1.18 "Trust" means the trust established by this Agreement.
1.19 "Trustee" means the person or persons or entity approved by the
Board pursuant to Sections 4.01 and 4.02 to hold legal title to the Plan assets
for the purposes set forth herein.
ARTICLE II
ESTABLISHMENT OF THE PLAN AND TRUST
2.01 The Association hereby establishes a Recognition and Retention
Plan and Trust upon the terms and subject to the conditions set forth in this
Agreement.
2.02 The Trustee hereby accepts the Trust and agrees to hold the Trust
assets existing on the date of this Agreement and all additions and accretions
thereto upon the terms and conditions of this Agreement.
ARTICLE III
PURPOSE OF THE PLAN
3.01 The purpose of the Plan is to reward and retain the Directors and
Employees of the Corporation, the Association and the Subsidiaries by providing
such Directors and Employees with an equity interest in the Corporation as
reasonable compensation for their contributions to the Corporation, the
Association and any Subsidiary.
ARTICLE IV
ADMINISTRATION OF THE PLAN
4.01 ROLE OF THE COMMITTEE. The Plan shall be administered and
interpreted by the Committee, which shall consist of not less than three members
of the Board. The Committee shall have all of the powers set forth in this Plan.

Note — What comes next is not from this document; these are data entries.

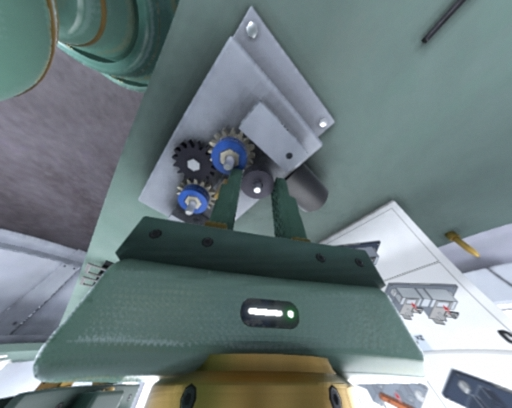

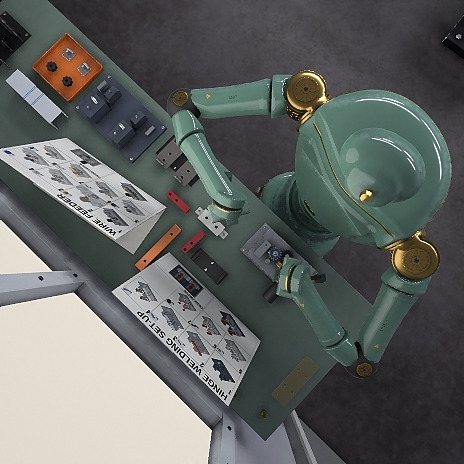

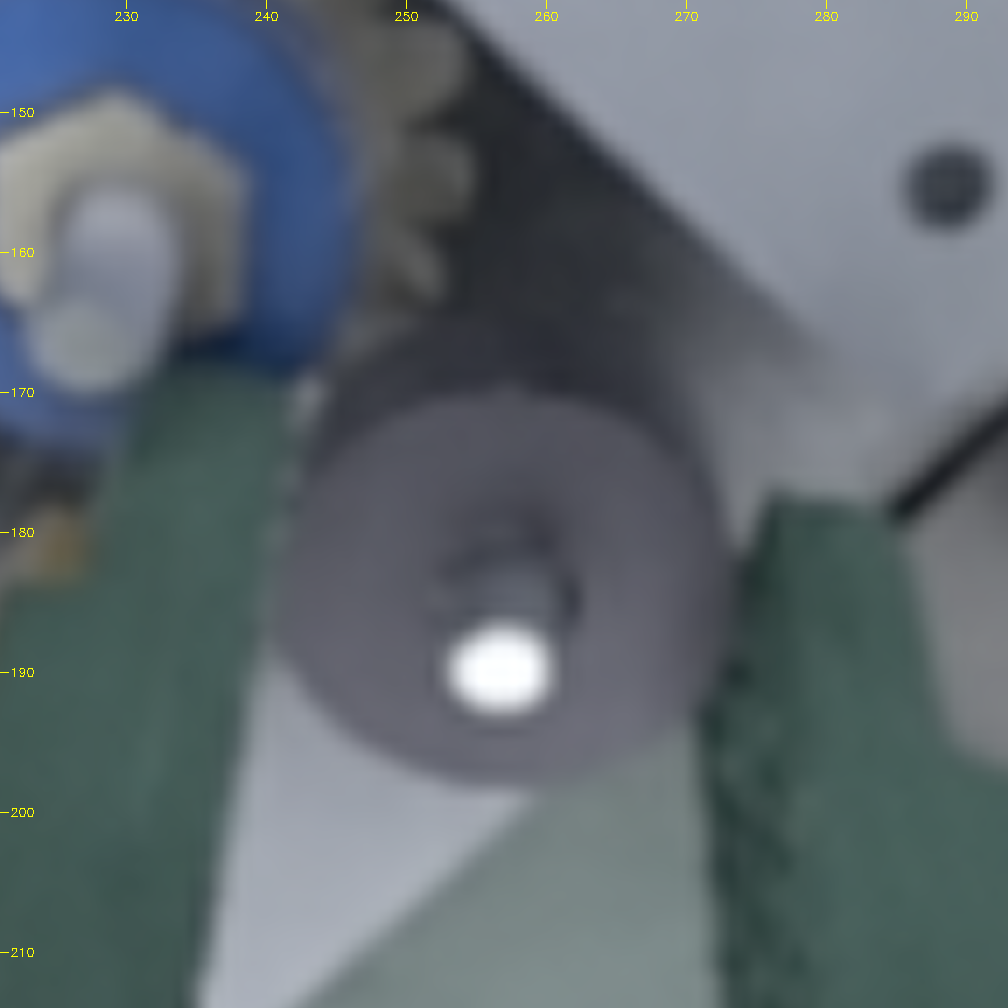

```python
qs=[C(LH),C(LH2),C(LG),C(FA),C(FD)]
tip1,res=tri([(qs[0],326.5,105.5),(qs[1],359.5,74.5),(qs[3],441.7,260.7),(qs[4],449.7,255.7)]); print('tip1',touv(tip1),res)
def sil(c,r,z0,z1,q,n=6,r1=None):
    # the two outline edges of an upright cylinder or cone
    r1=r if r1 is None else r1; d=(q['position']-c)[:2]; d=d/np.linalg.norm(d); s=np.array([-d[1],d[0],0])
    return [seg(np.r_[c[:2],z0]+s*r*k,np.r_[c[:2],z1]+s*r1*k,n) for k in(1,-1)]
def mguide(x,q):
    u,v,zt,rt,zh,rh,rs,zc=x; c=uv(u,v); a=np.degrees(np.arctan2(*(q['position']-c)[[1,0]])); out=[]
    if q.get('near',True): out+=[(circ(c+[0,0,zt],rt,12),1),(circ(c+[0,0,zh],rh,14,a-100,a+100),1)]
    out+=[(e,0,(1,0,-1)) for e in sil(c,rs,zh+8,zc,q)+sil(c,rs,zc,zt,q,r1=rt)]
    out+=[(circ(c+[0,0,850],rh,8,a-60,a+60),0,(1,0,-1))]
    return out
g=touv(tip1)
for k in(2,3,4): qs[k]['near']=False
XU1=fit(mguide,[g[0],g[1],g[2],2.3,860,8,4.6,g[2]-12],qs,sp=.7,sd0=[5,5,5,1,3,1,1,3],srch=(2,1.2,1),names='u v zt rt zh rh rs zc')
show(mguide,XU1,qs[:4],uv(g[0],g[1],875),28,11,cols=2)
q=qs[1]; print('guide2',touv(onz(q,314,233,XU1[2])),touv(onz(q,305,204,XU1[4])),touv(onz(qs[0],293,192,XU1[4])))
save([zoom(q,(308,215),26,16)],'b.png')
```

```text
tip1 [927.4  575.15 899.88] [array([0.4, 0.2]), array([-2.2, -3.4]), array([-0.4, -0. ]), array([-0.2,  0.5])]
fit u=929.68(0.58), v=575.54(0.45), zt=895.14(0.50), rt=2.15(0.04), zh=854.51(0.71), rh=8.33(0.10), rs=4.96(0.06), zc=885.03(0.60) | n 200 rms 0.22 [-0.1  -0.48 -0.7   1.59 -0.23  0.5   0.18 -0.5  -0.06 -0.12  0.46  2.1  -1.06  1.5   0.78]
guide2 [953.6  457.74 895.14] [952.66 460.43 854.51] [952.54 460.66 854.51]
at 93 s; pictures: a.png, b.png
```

The interpretation and construction by the Committee of any provisions of this
Agreement or of any Award granted hereunder shall be final, conclusive and
binding. The Committee shall act by the vote, or the written consent, of a
majority of its members. The Committee shall report actions and decisions with
respect to the Plan to the Board upon request by the Board.
4.02 ROLE OF THE BOARD. The members of the Committee and the Trustee
shall be appointed or approved by and shall serve at the pleasure of the Board.

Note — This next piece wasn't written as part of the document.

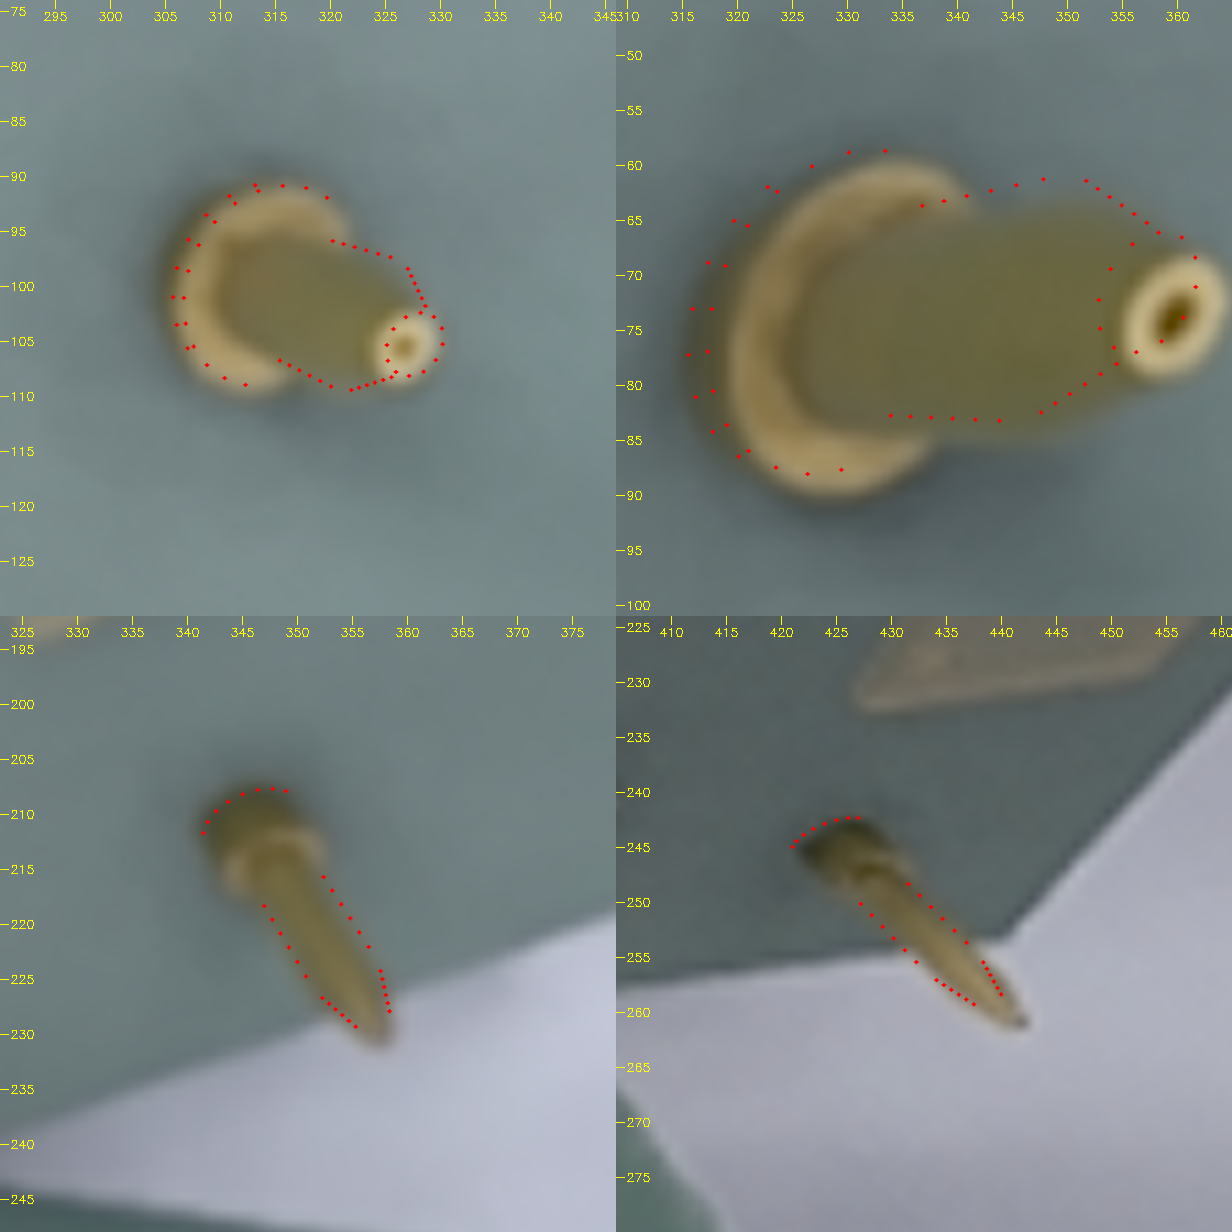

The Board may in its discretion from time to time remove members from or add
members to the Committee and may remove, replace or add one or more Trustees.
The Board, in its absolute discretion, may take any action under or with respect
to the Plan which the Committee is authorized to take and may reverse or
override any action taken or decision made by the Committee under or with
respect to the Plan or take any other action reserved to the Board under this
Agreement; provided, however, that the Board may not revoke any Award already
granted under this Agreement. All decisions, determinations and interpretations
of the Board shall be final, conclusive and binding upon all parties having an
interest in the Plan.
4.03 LIMITATION ON LIABILITY. No member of the Board or the Committee,
nor any Trustee, shall be liable for any determination made in good faith with
respect to the Plan or any Plan Shares or Awards granted under the Plan. If a
member of the Board or of the Committee or any Trustee is a party or is
threatened to be made a party to any threatened, pending or completed action,
suit or proceeding, whether civil, criminal, administrative or investigative, by
reason of anything done or not done by such member in such capacity under or
with respect to this Plan, the Association shall indemnify such member against
expenses (including attorneys' fees), judgments, fines and amounts paid in
settlement actually and reasonably incurred by such member in connection with
such action, suit or proceeding if such member acted in good faith and in a
manner such member reasonably believed to be in or not opposed to the best
interests of the Corporation, the Association and any Subsidiary and, with
respect to any criminal action or proceeding, had no reasonable cause to believe
such member's conduct was unlawful.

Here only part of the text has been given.